Interest on income is currently taxed at a corporation tax rate of 20% and is paid by the fund manager, while basic-rate taxpayers pay no charge.

The proposal seeks to transfer the tax to individual investors, requiring basic-rate taxpayers to pay 20%.

Experts say few basic-rate taxpayers complete a tax return and fail to declare income from funds.
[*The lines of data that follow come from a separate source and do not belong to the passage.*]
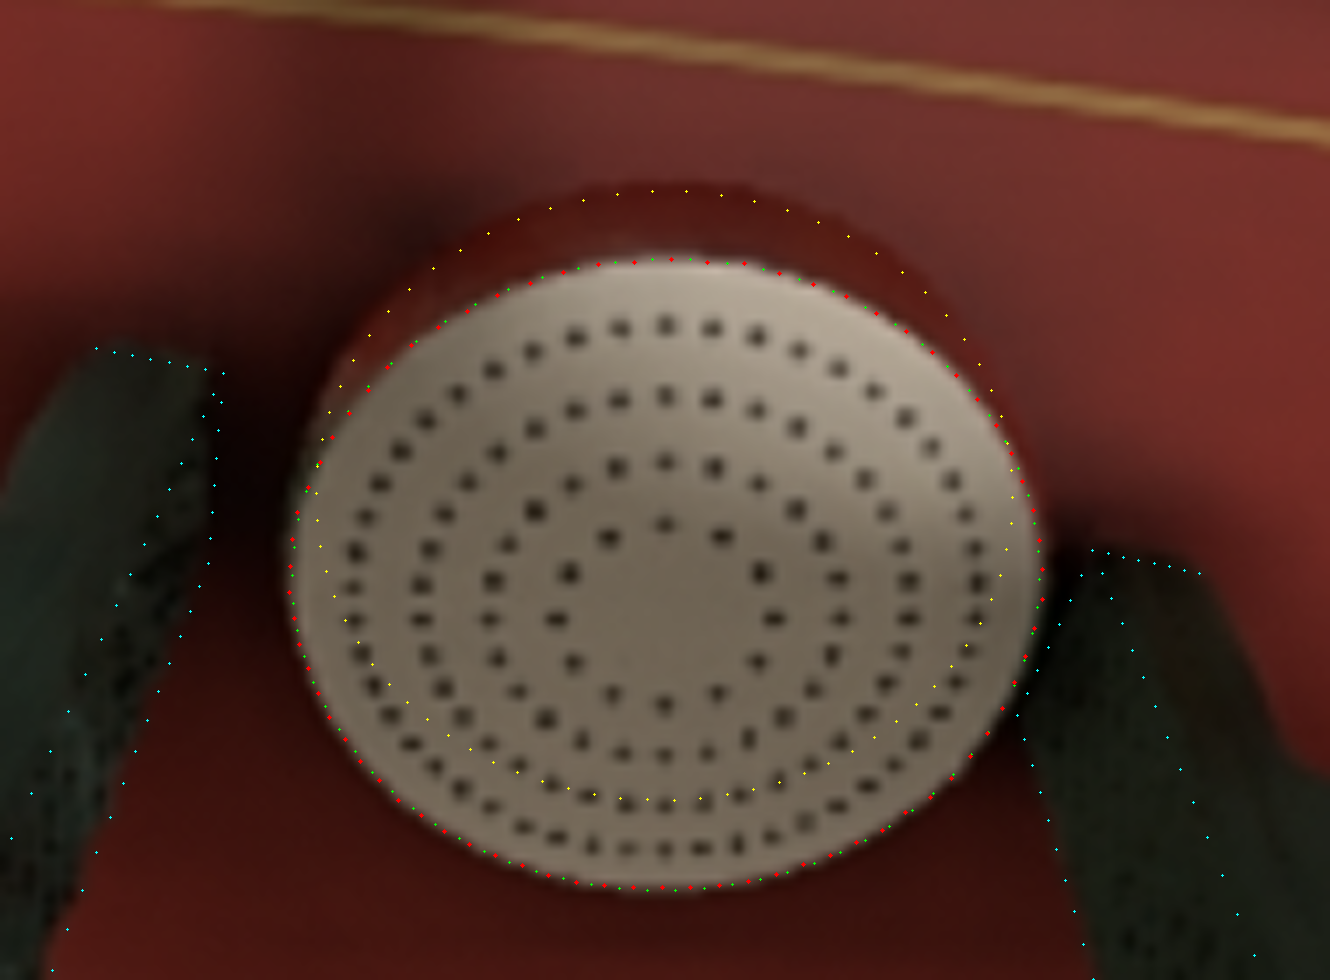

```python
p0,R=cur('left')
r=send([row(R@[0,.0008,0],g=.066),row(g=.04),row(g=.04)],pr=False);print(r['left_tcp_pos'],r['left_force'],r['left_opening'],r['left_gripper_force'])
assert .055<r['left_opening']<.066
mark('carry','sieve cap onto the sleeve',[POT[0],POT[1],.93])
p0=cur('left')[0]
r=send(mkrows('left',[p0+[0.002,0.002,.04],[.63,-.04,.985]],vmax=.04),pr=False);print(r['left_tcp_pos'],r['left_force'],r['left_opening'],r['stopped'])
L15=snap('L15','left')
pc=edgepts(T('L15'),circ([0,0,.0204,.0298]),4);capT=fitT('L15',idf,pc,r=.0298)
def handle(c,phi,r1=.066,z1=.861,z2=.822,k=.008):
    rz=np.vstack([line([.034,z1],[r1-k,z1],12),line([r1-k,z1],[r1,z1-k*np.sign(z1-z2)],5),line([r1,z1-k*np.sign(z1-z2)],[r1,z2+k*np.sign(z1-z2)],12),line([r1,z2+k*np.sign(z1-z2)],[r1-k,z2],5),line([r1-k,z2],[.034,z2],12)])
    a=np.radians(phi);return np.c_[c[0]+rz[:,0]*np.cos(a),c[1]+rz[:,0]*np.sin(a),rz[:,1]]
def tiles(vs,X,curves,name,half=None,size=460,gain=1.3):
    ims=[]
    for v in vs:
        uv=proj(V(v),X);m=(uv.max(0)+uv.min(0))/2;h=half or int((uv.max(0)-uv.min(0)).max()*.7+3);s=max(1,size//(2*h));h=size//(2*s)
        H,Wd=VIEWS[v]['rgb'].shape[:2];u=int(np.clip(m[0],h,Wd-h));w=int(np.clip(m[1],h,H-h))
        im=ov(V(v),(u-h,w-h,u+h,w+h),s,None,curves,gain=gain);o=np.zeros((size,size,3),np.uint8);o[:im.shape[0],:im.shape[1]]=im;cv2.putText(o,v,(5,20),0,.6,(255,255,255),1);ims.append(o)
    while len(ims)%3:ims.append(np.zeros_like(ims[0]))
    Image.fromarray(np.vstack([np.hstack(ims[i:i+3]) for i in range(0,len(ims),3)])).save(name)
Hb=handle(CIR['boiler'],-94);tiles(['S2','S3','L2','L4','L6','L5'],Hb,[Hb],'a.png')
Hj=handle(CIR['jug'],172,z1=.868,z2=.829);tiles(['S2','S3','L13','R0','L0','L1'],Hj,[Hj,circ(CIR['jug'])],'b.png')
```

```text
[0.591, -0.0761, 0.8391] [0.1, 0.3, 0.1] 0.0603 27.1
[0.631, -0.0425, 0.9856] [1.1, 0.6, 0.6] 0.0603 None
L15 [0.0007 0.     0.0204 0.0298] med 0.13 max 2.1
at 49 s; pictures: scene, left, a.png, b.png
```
Advisors will be responsible for explaining new regulations to clients.

Chinese Mutual Funds See Small Rebound

Chinese mutual funds posted moderate gains in February after declining more than seven percent in January, according to a recent report.

The six-month average for all types of mutual funds is still in the red, due to China's struggling stock market, according to Lipper Fund Market Insight Reports.

"Good February performance of small and medium shares made up for that of blue chips and bolstered fund returns," said Zhou Liang, head of research for China at Lipper. "But the growth was modest, and the half-year returns ended February were still negative."

Mutual funds invested in stocks posted a 1.2% growth last month, and mixed stock/bond funds saw a growth between 1.04% and 0.66%, depending on the combination.

Qualified Domestic Institutional Investor products outperformed their domestic peers, with an average growth of 3.32% for February.

Qualified Foreign Institutional Investor products reported a loss of 1.26%, due to deteriorating global economic prospects.

Mutual fund investors should pursue safer products like bond-invested funds that could beat inflation growth, Zhou said, and avoid looking for big profits.

Canadians Go Back to Mutual Funds in February

Canadian investors purchased between $5.9 billion and $6.5 billion in mutual funds during the month of February, a significant jump from January sales, according to the Investment Funds Institute of Canada.

"With preliminary sales estimates at close to $6.2 billion for February, Canadian investors have sent a signal that they are still committed to RRSP investment in 2008," said Pat Dunwoody, vice-president of member services and communications with IFIC.

Canadian investors bought a net $460.5 million in mutual funds in January, favoring short-term money market funds.

IFIC said investors have started to look longer term, with 50% of estimated February flows going into long-term funds.

IFIC estimated net assets of the mutual fund industry are currently between $676.2 billion and $681.2 billion.